MotionCFG: Boosting Motion Dynamics via Stochastic Concept Perturbation

Abstract

Despite recent advances in Text-to-Video (T2V) synthesis, generating high-fidelity and dynamic motion remains a significant challenge. Existing methods primarily rely on Classifier-Free Guidance (CFG), often with explicit negative prompts (e.g. "static", "blurry"), to suppress undesired artifacts. However, such explicit negations frequently introduce unintended semantic bias and distort object integrity; a phenomenon we define as Content-Motion Drift. To address this, we propose MotionCFG, a framework that enhances motion dynamics by contrasting a target concept with its noise-perturbed counterparts. Specifically, by injecting Gaussian noise into the concept embeddings, MotionCFG creates localized negative anchors that encapsulate a broad complementary space of sub-optimal motion variations. Unlike explicit negations, this approach facilitates implicit hard negative mining without shifting the global semantic identity, allowing for a focused refinement of temporal details. Combined with a piecewise guidance schedule that confines intervention to the early denoising steps, MotionCFG consistently improves motion dynamics across state-of-the-art T2V frameworks with negligible computational overhead and minimal compromise in visual quality. Additionally, we demonstrate that this noise-induced contrastive mechanism is effective not only for sharpening motion trajectories but also for steering complex, non-linear concepts such as precise object numerosity, which are typically difficult to modulate via standard text-based guidance.

Figures (8)

• Figure 1: Showcase of MotionCFG. While Standard CFG (left) produces over-saturated colors and static outputs that often fail to reflect the intended actions, MotionCFG (right) resolves motion ambiguity by selectively sharpening motion-related embeddings, thereby yielding realistic and physically dynamic videos faithful to the prompt. Motion words are highlighted in green.
• Figure 2: Overview of the MotionCFG pipeline.Step 1: Motion-related tokens in the prompt are identified via an LLM. Step 2: Gaussian noise ($\delta_t$) is injected exclusively into these motion text embeddings to generate a perturbed condition ($c_{pert,t}$).
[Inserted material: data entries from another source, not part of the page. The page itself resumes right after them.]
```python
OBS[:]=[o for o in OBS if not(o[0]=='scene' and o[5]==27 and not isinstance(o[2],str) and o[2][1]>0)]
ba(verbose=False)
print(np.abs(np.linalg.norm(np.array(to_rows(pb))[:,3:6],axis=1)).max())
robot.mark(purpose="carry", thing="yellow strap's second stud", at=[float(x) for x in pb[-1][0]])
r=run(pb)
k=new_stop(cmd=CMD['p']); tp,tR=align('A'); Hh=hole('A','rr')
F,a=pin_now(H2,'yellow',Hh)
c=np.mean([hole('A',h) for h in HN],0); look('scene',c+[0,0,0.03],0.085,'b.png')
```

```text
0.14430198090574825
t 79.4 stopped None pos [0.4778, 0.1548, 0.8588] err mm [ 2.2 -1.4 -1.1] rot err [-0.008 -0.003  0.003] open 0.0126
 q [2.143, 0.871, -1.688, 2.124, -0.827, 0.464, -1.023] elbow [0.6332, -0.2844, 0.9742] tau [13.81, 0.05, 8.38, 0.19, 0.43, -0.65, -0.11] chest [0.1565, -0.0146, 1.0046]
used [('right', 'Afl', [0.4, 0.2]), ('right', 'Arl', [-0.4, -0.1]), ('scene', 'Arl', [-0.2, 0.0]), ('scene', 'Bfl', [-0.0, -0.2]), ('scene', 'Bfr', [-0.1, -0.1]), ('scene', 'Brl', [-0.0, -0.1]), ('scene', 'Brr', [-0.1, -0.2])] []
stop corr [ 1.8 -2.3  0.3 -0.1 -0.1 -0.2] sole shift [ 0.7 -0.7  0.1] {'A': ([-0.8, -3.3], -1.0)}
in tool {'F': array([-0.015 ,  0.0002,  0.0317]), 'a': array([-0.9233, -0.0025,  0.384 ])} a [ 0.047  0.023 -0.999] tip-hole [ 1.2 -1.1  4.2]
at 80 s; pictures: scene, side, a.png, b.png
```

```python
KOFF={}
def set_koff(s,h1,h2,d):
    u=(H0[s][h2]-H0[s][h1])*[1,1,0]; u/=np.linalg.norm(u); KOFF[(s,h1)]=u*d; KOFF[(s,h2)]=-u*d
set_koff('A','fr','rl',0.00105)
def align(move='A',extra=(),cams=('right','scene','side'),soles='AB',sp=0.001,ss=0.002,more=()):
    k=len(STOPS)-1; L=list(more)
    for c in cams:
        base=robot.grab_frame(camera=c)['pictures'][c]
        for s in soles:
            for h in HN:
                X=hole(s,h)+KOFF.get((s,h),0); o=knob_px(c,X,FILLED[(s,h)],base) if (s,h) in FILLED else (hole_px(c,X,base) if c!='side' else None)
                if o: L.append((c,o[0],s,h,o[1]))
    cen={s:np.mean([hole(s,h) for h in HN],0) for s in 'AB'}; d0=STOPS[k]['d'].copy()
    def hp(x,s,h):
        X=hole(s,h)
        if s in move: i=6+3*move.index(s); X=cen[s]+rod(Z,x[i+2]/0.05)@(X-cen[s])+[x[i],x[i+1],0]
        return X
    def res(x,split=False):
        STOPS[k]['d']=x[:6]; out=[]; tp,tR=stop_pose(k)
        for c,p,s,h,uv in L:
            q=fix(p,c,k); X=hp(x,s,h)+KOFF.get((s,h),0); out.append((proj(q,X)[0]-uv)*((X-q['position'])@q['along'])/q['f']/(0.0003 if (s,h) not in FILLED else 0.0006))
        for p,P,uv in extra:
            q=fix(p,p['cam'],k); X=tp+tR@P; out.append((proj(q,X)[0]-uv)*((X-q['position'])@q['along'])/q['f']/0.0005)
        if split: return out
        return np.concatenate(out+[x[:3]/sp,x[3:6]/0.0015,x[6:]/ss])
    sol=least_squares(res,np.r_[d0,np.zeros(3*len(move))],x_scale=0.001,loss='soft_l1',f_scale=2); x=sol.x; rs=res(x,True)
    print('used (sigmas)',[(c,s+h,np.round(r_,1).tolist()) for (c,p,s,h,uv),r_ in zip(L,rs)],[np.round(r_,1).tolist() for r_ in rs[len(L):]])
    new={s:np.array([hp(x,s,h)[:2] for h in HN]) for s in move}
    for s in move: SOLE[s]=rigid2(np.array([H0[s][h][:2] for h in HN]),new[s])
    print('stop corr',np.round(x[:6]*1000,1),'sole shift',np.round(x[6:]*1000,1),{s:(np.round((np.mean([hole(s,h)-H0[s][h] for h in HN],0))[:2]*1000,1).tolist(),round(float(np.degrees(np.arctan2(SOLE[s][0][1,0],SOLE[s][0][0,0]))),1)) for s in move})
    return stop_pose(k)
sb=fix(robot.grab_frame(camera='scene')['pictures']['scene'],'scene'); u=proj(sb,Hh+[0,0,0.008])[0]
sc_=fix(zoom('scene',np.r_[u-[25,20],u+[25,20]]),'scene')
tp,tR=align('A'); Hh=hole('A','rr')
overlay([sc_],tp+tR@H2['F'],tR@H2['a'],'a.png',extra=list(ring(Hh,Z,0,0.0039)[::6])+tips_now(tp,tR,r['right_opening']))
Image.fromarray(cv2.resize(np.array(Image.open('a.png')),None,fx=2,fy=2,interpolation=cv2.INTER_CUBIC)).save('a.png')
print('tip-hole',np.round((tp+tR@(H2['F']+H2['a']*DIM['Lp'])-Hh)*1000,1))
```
Step 3: A piecewise guidance schedule applies MotionCFG during the early sampling steps to establish robust motion trajectories, before reverting to standard CFG to refine spatial details.
• Figure 3: Qualitative comparison on Wan2.1. Each row shows uniformly sampled frames from a generated video. "Baseline" denotes negative-prompted CFG. While existing approaches produce near-static outputs or visual artifacts, MotionCFG generates physically plausible dynamics faithful to the highlighted motion tokens (green).
• Figure 4: Trade-off analysis between text fidelity and motion dynamics. Each point corresponds to a different hyperparameter choice (e.g., ratio $\tau$). MotionCFG (red) achieves higher motion scores (FLOW, Dino Segm Dist, DEVIL) with minimal X-CLIP degradation, while baselines either sacrifice fidelity or fail to improve dynamics.
• Figure 5: Qualitative comparison of subject count consistency. While the Interval Guidance (a) hallucinated an additional horse, our method (b) consistently maintained the requested count of three horses throughout the video.